The last album of Helmet’s first incarnation, this remains an underrated album to my ears. The last album to feature the brilliant drum work of John Stanier, too (who went on to be part of Battles in the following decade), this album followed the more experimental Betty, an album that I found difficult to love – and judging on the relative failure of Aftertaste, I must have been very much in the minority on my view that this was a return to the Helmet that I loved.

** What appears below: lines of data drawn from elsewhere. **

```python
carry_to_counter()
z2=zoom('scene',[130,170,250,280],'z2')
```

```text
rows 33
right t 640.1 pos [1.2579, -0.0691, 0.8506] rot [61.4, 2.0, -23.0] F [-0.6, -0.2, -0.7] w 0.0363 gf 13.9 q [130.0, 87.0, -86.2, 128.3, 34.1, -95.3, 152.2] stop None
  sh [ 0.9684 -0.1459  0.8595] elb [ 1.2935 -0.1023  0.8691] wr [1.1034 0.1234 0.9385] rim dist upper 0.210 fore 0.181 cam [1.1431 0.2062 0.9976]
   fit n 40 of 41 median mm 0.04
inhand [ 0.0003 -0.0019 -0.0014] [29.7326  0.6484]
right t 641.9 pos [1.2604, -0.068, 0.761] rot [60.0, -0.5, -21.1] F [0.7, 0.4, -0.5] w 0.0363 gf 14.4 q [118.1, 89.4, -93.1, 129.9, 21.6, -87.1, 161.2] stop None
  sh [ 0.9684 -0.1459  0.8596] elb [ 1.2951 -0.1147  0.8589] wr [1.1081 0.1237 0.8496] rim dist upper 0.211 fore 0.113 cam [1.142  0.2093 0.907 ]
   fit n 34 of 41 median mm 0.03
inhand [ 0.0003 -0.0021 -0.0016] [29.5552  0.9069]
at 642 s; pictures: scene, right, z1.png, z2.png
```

It is full of snarling, ultra-taut rhythms, bone-dry riffs and Page Hamilton’s questioning vocals, that are often criticising others for bringing themselves and others down, and dealing with relational rifts that are frequently never solved. I could be here for a while with songs I love on the album – Exactly What You Wanted punches through the wall from it’s first note, and is three minutes of the best post-hardcore to be released in the late 90s; while It’s Easy To Get Bored is a slower grind that very much belies the title; are just two that I love.

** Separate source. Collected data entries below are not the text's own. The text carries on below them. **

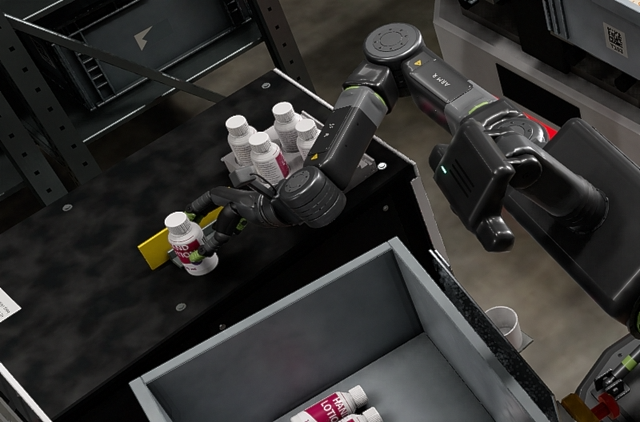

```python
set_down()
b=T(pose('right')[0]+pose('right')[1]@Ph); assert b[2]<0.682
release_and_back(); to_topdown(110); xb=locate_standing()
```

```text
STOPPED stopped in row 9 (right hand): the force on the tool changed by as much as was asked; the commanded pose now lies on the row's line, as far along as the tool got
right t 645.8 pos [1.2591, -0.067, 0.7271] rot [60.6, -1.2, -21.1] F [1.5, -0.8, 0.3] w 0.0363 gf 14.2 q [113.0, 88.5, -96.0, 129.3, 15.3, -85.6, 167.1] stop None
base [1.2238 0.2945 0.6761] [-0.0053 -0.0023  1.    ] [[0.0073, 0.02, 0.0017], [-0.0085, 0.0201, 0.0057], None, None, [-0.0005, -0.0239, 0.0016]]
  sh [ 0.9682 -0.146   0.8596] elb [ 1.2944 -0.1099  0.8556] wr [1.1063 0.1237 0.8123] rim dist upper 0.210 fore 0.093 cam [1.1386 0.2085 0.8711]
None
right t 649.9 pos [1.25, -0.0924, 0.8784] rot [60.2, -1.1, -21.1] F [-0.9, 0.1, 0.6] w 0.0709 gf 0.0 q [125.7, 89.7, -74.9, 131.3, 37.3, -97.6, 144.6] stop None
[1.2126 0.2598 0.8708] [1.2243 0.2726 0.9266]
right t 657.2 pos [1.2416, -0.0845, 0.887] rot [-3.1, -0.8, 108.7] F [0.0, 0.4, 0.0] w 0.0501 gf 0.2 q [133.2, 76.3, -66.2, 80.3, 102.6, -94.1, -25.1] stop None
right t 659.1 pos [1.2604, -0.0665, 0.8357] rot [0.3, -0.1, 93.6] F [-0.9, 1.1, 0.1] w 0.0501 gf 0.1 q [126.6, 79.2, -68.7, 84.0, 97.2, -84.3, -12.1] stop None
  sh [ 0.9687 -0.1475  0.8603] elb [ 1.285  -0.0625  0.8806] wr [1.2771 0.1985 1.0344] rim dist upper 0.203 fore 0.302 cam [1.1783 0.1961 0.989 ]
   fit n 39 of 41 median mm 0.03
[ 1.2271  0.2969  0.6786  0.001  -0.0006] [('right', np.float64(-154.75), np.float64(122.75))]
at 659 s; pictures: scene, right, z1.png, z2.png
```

But the final song makes the album worth it alone. Guitar phasing across the channels is the trick to start Crisis King, but it quickly accelerates into a furious four minutes absolutely tearing into that one person you know that always has it worse than you, that always seems to be lurching from one disaster to the next, without ever acknowledging that it could well be them that is at fault. Everything about this song is brilliant, and after the band disbanded then (for the first time, of course), it seemed to be a suitable closing note.